Он все пытается понять, как так получилось, как он мог перепутать пацана со зверем, кем он себя вообразил, что придумал себе чутье, нафантазировал эманации опасности и голода, исходящие из зарослей, охотничек хренов, пижон… Он знает, что видел. Видел чернявого пацана, идущего навстречу с широкой и пустой улыбкой. Он знает, что стрелял из (мертвый пацан кусает меня за ногу) животного страха, постыдного ужаса перед тем, что он не мог себе объяснить — и никогда не сможет. Он готов был стрелять. Знал, что так будет. Ждал, когда из стлаников выйдет мертвый пацан…

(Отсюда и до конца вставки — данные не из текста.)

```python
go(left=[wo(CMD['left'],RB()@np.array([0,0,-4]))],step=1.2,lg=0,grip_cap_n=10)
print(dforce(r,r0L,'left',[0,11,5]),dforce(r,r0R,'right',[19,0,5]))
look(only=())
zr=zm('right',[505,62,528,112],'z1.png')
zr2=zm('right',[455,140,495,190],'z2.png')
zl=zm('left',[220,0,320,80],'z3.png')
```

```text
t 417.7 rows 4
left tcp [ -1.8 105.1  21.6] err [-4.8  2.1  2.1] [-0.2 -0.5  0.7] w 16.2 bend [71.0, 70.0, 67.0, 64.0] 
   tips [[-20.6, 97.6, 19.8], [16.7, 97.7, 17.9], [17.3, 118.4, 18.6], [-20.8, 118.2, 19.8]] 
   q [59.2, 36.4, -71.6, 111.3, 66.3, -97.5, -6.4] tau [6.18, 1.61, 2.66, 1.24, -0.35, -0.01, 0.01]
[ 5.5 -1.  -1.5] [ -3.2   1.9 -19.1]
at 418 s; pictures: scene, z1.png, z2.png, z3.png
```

Юрка молчит. Нигдеев, очухавшись, представляет: явка с повинной, СИЗО, суд; Юрка не выдаст, но что он может поделать, сказать, что это ошибка, только за такие ошибки расстреливать надо…

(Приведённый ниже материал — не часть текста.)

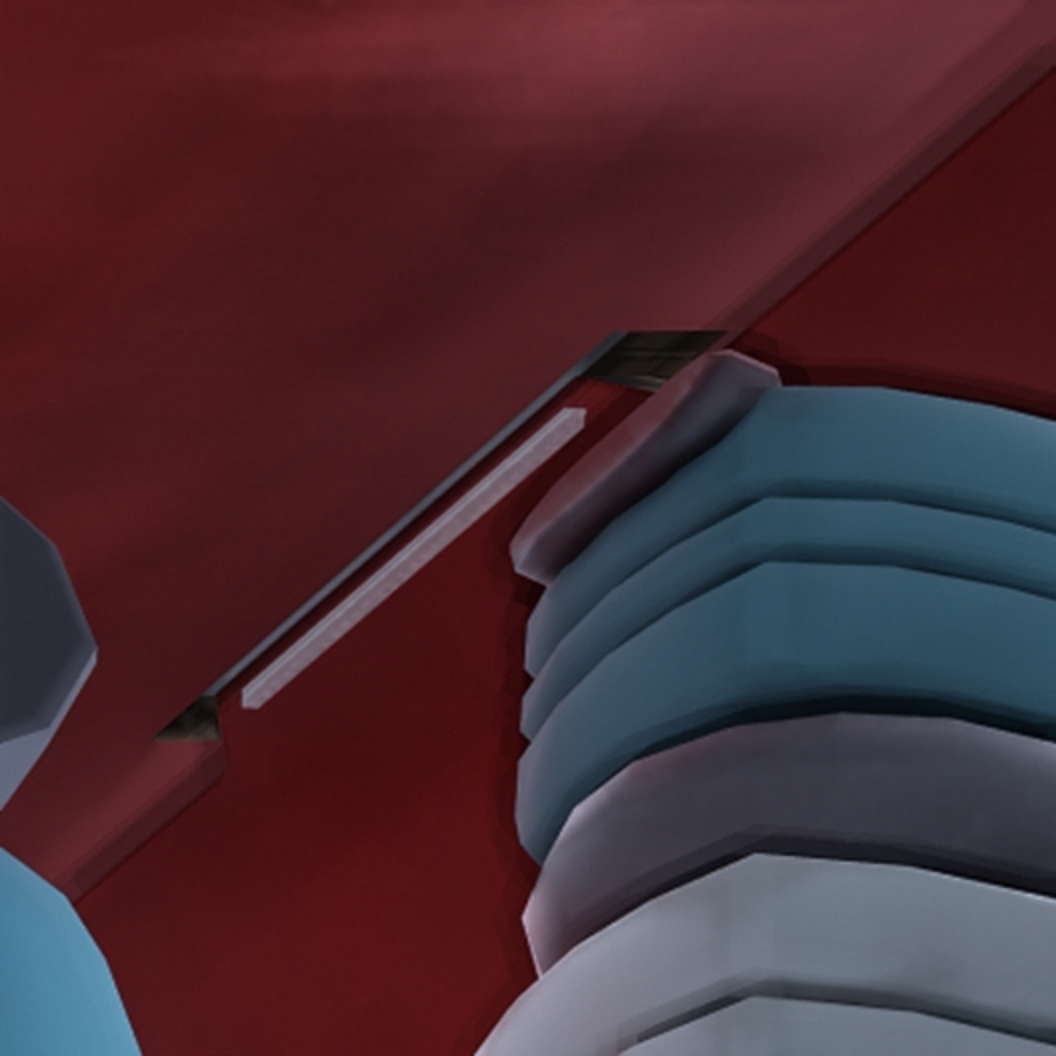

Из развороченного живота мальчишки ползет черная кровь; он и в сознании-то быть не должен, но каким-то чудом еще пытается отползти, спрятаться, как раненое животное. Нигдеев, содрогаясь от жалости, тянется к нему, и пацан в ужасе сучит ногами. Кровь с хлюпаньем выплескивается из его живота, и Нигдеев замирает. Сука Пионер, думает он. Сука, просили его в архивах рыться. Раскапывать. Активист хренов.

— Не дотащим, — говорит он. Он вдруг осознает, что ветер стих. Хуже, кажется, уже некуда, но внезапный штиль будит дурные воспоминания. Юрка вскидывает голову, и его ноздри раздуваются, как у встревоженного зверя.

— Это ёкай, — говорит он холодным, чужим голосом. — Ёкай нас достал.

(мертвый пацан кусает меня за ногу).

— Опять двадцать пять за рыбу деньги, — рычит Нигдеев. — Лучше время не нашел, чтоб свихнуться… Помоги поднять.

— Говорю тебе… — Юрка неохотно склоняется над пацаном, и тот вдруг мелькает. От неожиданности Нигдеев хакает, будто ему врезали поддых. Юрка по-детски вцепляется Нигдееву в рукав.